À TV TEM, a mãe do menino, Denise Santos, contou que, no dia do ocorrido, ele estava nervoso ao sair da escola.
"Peguei o meu filho, vim para casa e fiz várias perguntas sobre o que estava acontecendo. Ele começou a me falar que a tia apertava o braço dele, que a tia não deixava ele comer. Ele começou a falar que a tia brigava com ele quando ele ia no banheiro. As coisas que ela fez com meu filho, ela não pode ficar impune, porque o que ela fez foi muito grave. Ela não está apta para cuidar de criança nenhuma, quero justiça por tudo que ela fez", pontuou a mulher.
Denise Santos, mãe de aluno autista que teria sido agredido em escola estadual de Sorocaba (SP)
Reprodução/TV TEM
O fato de a vítima ser uma criança com o Transtorno do Espectro Autista (TEA) pode agravar a situação do crime, segundo o delegado. Outros funcionários da escola também podem ser responsabilizados como coautores, caso as agressões sejam confirmadas e eles tenham tido conhecimento do ocorrido.
"Com tranquilidade, transparência, a prioridade é entender, através da voz da criança, o que aconteceu, assim como testemunhas, ainda que sejam outras crianças, para, por fim, chegar à suposta autora.
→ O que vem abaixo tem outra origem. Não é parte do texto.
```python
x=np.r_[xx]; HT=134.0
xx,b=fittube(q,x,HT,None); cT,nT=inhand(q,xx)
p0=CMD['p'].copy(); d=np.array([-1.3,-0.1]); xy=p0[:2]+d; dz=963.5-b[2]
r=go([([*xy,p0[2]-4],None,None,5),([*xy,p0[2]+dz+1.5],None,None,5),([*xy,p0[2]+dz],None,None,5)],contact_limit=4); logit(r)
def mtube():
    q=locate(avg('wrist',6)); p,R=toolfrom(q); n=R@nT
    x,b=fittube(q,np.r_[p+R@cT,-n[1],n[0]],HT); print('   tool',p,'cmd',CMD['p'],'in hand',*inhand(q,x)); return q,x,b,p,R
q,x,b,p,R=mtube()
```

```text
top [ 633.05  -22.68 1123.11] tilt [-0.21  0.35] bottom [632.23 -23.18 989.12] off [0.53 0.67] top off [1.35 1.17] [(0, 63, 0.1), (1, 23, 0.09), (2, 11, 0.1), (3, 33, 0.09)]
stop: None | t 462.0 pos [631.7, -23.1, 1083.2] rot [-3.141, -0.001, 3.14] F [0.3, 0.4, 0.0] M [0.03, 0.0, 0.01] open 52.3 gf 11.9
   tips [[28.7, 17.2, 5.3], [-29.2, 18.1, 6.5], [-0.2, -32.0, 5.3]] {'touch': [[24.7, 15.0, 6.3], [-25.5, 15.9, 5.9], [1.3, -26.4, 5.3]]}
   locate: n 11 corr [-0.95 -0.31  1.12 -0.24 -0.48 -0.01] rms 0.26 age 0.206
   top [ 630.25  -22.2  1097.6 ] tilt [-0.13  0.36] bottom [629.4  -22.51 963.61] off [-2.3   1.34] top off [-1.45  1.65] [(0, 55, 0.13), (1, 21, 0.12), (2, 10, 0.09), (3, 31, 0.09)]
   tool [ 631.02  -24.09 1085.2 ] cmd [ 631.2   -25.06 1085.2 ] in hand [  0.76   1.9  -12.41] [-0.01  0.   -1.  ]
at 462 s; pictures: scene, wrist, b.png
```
Também vai ser dado o direito de ela [cuidadora] prestar depoimento com auxílio de defesa, se for o caso", disse.
Relembre o caso
Uma mãe de Sorocaba denunciou uma das professoras auxiliares da Escola Estadual "Professor Jorge Madureira", localizada no Parque das Laranjeiras, zona norte da cidade, por agressão ao seu filho, de 11 anos, no início de abril. A criança relatou ter sofrido agressões físicas, além de ter sido impedida de utilizar o banheiro.
De acordo com o boletim de ocorrência, Denise Santos Rodrigues, a mãe do menino, começou a notar um comportamento atípico do seu filho, que frequentemente chegava chorando da escola.
Na data do ocorrido, uma das professoras responsáveis pelo atendimento educacional especializado em alunos com necessidades especiais entrou em contato com a mãe e a orientou que comparecesse à escola no dia seguinte para conversarem.
Ainda de acordo com o documento, Denise optou por não comparecer, informando que o filho não estava bem e que o encaminharia para atendimento terapêutico por conta de comportamentos estranhos.
Ao g1, a mãe informou que seu filho é diagnosticado com Transtorno do Espectro Autista (nível 2 de suporte), além de possuir deficiência intelectual e Transtorno do Déficit de Atenção com Hiperatividade (TDAH), e iniciou na escola no dia 16 de março. No entanto, já na segunda semana, não queria mais ir.
O que dizem os envolvidos
Segundo o boletim de ocorrência, a coordenadora e a diretora da escola, por meio de imagens de câmeras de segurança, teriam constatado os atos praticados pela cuidadora e, posteriormente, transferido a funcionária para outra unidade escolar.
Questionada, a vice-diretora da escola informou à mãe que, no momento em que a escola tomou ciência do ocorrido, tomou as devidas providências.
Em nota, a Secretaria Estadual da Educação informou que a Unidade Regional de Ensino (URE) Sorocaba lamenta o ocorrido e reforça que, logo após saber do ocorrido, acionou a empresa responsável pela cuidadora a fim de solicitar o afastamento da profissional, que já não atua mais na escola.
Ainda segundo a nota, uma nova cuidadora já está encarregada do estudante. A URE acrescenta que uma reunião com os pais do aluno foi realizada na segunda-feira (6) de modo a esclarecer os fatos e acolher o estudante junto aos responsáveis.
O g1 também entrou em contato diretamente com a escola para pedir um posicionamento sobre o caso, mas não recebeu retorno até a última atualização desta reportagem.